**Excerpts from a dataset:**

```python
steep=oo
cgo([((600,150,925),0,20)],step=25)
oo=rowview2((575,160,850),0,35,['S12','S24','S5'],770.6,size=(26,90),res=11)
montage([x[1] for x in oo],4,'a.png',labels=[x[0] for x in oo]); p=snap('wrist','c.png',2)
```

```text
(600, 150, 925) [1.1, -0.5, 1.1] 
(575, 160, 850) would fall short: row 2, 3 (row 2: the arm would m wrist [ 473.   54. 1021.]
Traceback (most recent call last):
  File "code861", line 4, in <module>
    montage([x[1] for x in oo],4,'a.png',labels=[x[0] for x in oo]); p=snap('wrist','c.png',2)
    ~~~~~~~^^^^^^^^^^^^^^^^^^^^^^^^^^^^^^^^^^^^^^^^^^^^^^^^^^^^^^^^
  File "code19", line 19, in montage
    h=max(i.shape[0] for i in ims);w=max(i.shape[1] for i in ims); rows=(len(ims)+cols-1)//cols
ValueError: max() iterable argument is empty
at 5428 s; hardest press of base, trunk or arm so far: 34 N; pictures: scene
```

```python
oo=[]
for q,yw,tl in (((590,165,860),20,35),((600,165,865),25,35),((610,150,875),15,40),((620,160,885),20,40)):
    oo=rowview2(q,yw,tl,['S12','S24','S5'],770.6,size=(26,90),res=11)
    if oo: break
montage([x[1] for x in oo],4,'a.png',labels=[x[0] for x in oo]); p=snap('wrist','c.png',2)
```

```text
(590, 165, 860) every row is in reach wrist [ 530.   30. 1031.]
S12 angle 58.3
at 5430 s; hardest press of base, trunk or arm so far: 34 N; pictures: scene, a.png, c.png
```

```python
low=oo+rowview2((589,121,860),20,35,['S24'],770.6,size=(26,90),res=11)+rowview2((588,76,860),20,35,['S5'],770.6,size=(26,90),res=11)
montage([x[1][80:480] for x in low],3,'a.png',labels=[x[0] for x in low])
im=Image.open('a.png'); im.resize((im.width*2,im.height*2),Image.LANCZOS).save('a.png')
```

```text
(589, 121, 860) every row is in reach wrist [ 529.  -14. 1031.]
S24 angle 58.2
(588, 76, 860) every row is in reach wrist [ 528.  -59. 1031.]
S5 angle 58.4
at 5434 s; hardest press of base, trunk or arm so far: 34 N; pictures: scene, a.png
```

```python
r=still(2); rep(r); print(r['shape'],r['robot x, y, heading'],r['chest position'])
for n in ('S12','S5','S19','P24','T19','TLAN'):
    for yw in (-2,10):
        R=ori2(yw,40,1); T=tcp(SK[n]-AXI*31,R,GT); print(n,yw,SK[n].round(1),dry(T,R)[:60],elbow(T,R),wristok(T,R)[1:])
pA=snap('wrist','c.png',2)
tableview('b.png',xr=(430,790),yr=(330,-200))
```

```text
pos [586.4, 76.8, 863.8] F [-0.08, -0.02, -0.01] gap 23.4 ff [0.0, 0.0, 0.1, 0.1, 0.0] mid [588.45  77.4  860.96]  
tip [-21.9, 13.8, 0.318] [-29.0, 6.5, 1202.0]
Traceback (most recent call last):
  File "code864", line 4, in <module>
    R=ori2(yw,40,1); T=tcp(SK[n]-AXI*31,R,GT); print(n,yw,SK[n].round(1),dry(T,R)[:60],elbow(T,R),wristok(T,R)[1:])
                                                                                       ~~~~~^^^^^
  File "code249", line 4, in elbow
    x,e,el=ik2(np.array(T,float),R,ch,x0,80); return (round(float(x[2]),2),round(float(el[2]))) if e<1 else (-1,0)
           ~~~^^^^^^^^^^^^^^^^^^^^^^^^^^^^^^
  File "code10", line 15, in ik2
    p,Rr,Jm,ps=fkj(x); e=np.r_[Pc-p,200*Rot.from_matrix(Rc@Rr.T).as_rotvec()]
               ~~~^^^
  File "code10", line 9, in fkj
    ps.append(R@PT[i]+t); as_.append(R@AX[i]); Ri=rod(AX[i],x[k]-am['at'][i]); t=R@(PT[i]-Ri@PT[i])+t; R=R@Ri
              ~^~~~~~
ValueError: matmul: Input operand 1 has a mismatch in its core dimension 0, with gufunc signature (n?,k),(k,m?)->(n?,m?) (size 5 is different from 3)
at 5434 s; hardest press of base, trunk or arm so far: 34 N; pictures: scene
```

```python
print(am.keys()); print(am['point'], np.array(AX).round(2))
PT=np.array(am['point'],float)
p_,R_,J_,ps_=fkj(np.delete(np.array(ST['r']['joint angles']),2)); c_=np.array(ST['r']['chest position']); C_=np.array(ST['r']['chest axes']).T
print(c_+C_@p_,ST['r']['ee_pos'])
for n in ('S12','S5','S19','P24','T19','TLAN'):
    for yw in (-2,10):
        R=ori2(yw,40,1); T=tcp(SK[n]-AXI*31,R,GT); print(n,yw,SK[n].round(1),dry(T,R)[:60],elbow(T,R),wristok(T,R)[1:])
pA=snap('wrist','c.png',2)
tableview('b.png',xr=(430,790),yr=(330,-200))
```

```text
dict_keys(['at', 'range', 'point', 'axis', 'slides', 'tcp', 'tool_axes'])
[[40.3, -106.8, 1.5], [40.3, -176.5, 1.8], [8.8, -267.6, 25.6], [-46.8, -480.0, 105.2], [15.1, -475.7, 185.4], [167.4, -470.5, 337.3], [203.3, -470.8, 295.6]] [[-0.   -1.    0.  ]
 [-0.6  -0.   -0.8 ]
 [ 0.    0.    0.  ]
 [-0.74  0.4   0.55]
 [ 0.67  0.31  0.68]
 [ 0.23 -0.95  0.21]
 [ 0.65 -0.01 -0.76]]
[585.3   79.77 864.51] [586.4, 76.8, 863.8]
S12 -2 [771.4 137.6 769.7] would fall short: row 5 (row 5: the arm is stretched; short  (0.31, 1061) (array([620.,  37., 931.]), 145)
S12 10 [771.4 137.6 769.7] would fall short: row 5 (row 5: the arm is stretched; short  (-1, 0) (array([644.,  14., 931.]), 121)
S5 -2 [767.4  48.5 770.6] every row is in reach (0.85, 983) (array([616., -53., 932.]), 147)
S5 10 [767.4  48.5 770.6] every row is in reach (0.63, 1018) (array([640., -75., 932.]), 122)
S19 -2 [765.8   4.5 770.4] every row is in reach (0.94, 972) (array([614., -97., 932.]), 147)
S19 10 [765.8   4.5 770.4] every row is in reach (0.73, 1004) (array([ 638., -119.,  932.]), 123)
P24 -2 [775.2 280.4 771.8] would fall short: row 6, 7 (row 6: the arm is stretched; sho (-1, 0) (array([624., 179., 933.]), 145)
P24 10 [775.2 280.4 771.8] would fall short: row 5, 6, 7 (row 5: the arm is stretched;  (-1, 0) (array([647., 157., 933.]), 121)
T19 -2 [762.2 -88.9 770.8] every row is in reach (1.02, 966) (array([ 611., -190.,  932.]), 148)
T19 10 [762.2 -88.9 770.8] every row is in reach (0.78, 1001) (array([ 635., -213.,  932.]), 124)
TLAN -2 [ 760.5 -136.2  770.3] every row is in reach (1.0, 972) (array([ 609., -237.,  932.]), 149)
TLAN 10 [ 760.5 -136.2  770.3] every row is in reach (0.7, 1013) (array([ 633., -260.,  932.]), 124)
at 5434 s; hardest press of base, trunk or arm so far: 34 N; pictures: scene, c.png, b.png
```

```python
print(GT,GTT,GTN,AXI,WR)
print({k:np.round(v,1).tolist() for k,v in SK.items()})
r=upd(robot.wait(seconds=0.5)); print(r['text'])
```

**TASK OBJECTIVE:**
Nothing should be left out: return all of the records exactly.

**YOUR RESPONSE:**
```python
steep=oo
cgo([((600,150,925),0,20)],step=25)
oo=rowview2((575,160,850),0,35,['S12','S24','S5'],770.6,size=(26,90),res=11)
montage([x[1] for x in oo],4,'a.png',labels=[x[0] for x in oo]); p=snap('wrist','c.png',2)
```

```text
(600, 150, 925) [1.1, -0.5, 1.1] 
(575, 160, 850) would fall short: row 2, 3 (row 2: the arm would m wrist [ 473.   54. 1021.]
Traceback (most recent call last):
  File "code861", line 4, in <module>
    montage([x[1] for x in oo],4,'a.png',labels=[x[0] for x in oo]); p=snap('wrist','c.png',2)
    ~~~~~~~^^^^^^^^^^^^^^^^^^^^^^^^^^^^^^^^^^^^^^^^^^^^^^^^^^^^^^^^
  File "code19", line 19, in montage
    h=max(i.shape[0] for i in ims);w=max(i.shape[1] for i in ims); rows=(len(ims)+cols-1)//cols
ValueError: max() iterable argument is empty
at 5428 s; hardest press of base, trunk or arm so far: 34 N; pictures: scene
```

```python
oo=[]
for q,yw,tl in (((590,165,860),20,35),((600,165,865),25,35),((610,150,875),15,40),((620,160,885),20,40)):
    oo=rowview2(q,yw,tl,['S12','S24','S5'],770.6,size=(26,90),res=11)
    if oo: break
montage([x[1] for x in oo],4,'a.png',labels=[x[0] for x in oo]); p=snap('wrist','c.png',2)
```

```text
(590, 165, 860) every row is in reach wrist [ 530.   30. 1031.]
S12 angle 58.3
at 5430 s; hardest press of base, trunk or arm so far: 34 N; pictures: scene, a.png, c.png
```

```python
low=oo+rowview2((589,121,860),20,35,['S24'],770.6,size=(26,90),res=11)+rowview2((588,76,860),20,35,['S5'],770.6,size=(26,90),res=11)
montage([x[1][80:480] for x in low],3,'a.png',labels=[x[0] for x in low])
im=Image.open('a.png'); im.resize((im.width*2,im.height*2),Image.LANCZOS).save('a.png')
```

```text
(589, 121, 860) every row is in reach wrist [ 529.  -14. 1031.]
S24 angle 58.2
(588, 76, 860) every row is in reach wrist [ 528.  -59. 1031.]
S5 angle 58.4
at 5434 s; hardest press of base, trunk or arm so far: 34 N; pictures: scene, a.png
```

```python
r=still(2); rep(r); print(r['shape'],r['robot x, y, heading'],r['chest position'])
for n in ('S12','S5','S19','P24','T19','TLAN'):
    for yw in (-2,10):
        R=ori2(yw,40,1); T=tcp(SK[n]-AXI*31,R,GT); print(n,yw,SK[n].round(1),dry(T,R)[:60],elbow(T,R),wristok(T,R)[1:])
pA=snap('wrist','c.png',2)
tableview('b.png',xr=(430,790),yr=(330,-200))
```

```text
pos [586.4, 76.8, 863.8] F [-0.08, -0.02, -0.01] gap 23.4 ff [0.0, 0.0, 0.1, 0.1, 0.0] mid [588.45  77.4  860.96]  
tip [-21.9, 13.8, 0.318] [-29.0, 6.5, 1202.0]
Traceback (most recent call last):
  File "code864", line 4, in <module>
    R=ori2(yw,40,1); T=tcp(SK[n]-AXI*31,R,GT); print(n,yw,SK[n].round(1),dry(T,R)[:60],elbow(T,R),wristok(T,R)[1:])
                                                                                       ~~~~~^^^^^
  File "code249", line 4, in elbow
    x,e,el=ik2(np.array(T,float),R,ch,x0,80); return (round(float(x[2]),2),round(float(el[2]))) if e<1 else (-1,0)
           ~~~^^^^^^^^^^^^^^^^^^^^^^^^^^^^^^
  File "code10", line 15, in ik2
    p,Rr,Jm,ps=fkj(x); e=np.r_[Pc-p,200*Rot.from_matrix(Rc@Rr.T).as_rotvec()]
               ~~~^^^
  File "code10", line 9, in fkj
    ps.append(R@PT[i]+t); as_.append(R@AX[i]); Ri=rod(AX[i],x[k]-am['at'][i]); t=R@(PT[i]-Ri@PT[i])+t; R=R@Ri
              ~^~~~~~
ValueError: matmul: Input operand 1 has a mismatch in its core dimension 0, with gufunc signature (n?,k),(k,m?)->(n?,m?) (size 5 is different from 3)
at 5434 s; hardest press of base, trunk or arm so far: 34 N; pictures: scene
```

```python
print(am.keys()); print(am['point'], np.array(AX).round(2))
PT=np.array(am['point'],float)
p_,R_,J_,ps_=fkj(np.delete(np.array(ST['r']['joint angles']),2)); c_=np.array(ST['r']['chest position']); C_=np.array(ST['r']['chest axes']).T
print(c_+C_@p_,ST['r']['ee_pos'])
for n in ('S12','S5','S19','P24','T19','TLAN'):
    for yw in (-2,10):
        R=ori2(yw,40,1); T=tcp(SK[n]-AXI*31,R,GT); print(n,yw,SK[n].round(1),dry(T,R)[:60],elbow(T,R),wristok(T,R)[1:])
pA=snap('wrist','c.png',2)
tableview('b.png',xr=(430,790),yr=(330,-200))
```

```text
dict_keys(['at', 'range', 'point', 'axis', 'slides', 'tcp', 'tool_axes'])
[[40.3, -106.8, 1.5], [40.3, -176.5, 1.8], [8.8, -267.6, 25.6], [-46.8, -480.0, 105.2], [15.1, -475.7, 185.4], [167.4, -470.5, 337.3], [203.3, -470.8, 295.6]] [[-0.   -1.    0.  ]
 [-0.6  -0.   -0.8 ]
 [ 0.    0.    0.  ]
 [-0.74  0.4   0.55]
 [ 0.67  0.31  0.68]
 [ 0.23 -0.95  0.21]
 [ 0.65 -0.01 -0.76]]
[585.3   79.77 864.51] [586.4, 76.8, 863.8]
S12 -2 [771.4 137.6 769.7] would fall short: row 5 (row 5: the arm is stretched; short  (0.31, 1061) (array([620.,  37., 931.]), 145)
S12 10 [771.4 137.6 769.7] would fall short: row 5 (row 5: the arm is stretched; short  (-1, 0) (array([644.,  14., 931.]), 121)
S5 -2 [767.4  48.5 770.6] every row is in reach (0.85, 983) (array([616., -53., 932.]), 147)
S5 10 [767.4  48.5 770.6] every row is in reach (0.63, 1018) (array([640., -75., 932.]), 122)
S19 -2 [765.8   4.5 770.4] every row is in reach (0.94, 972) (array([614., -97., 932.]), 147)
S19 10 [765.8   4.5 770.4] every row is in reach (0.73, 1004) (array([ 638., -119.,  932.]), 123)
P24 -2 [775.2 280.4 771.8] would fall short: row 6, 7 (row 6: the arm is stretched; sho (-1, 0) (array([624., 179., 933.]), 145)
P24 10 [775.2 280.4 771.8] would fall short: row 5, 6, 7 (row 5: the arm is stretched;  (-1, 0) (array([647., 157., 933.]), 121)
T19 -2 [762.2 -88.9 770.8] every row is in reach (1.02, 966) (array([ 611., -190.,  932.]), 148)
T19 10 [762.2 -88.9 770.8] every row is in reach (0.78, 1001) (array([ 635., -213.,  932.]), 124)
TLAN -2 [ 760.5 -136.2  770.3] every row is in reach (1.0, 972) (array([ 609., -237.,  932.]), 149)
TLAN 10 [ 760.5 -136.2  770.3] every row is in reach (0.7, 1013) (array([ 633., -260.,  932.]), 124)
at 5434 s; hardest press of base, trunk or arm so far: 34 N; pictures: scene, c.png, b.png
```

```python
print(GT,GTT,GTN,AXI,WR)
print({k:np.round(v,1).tolist() for k,v in SK.items()})
r=upd(robot.wait(seconds=0.5)); print(r['text'])
```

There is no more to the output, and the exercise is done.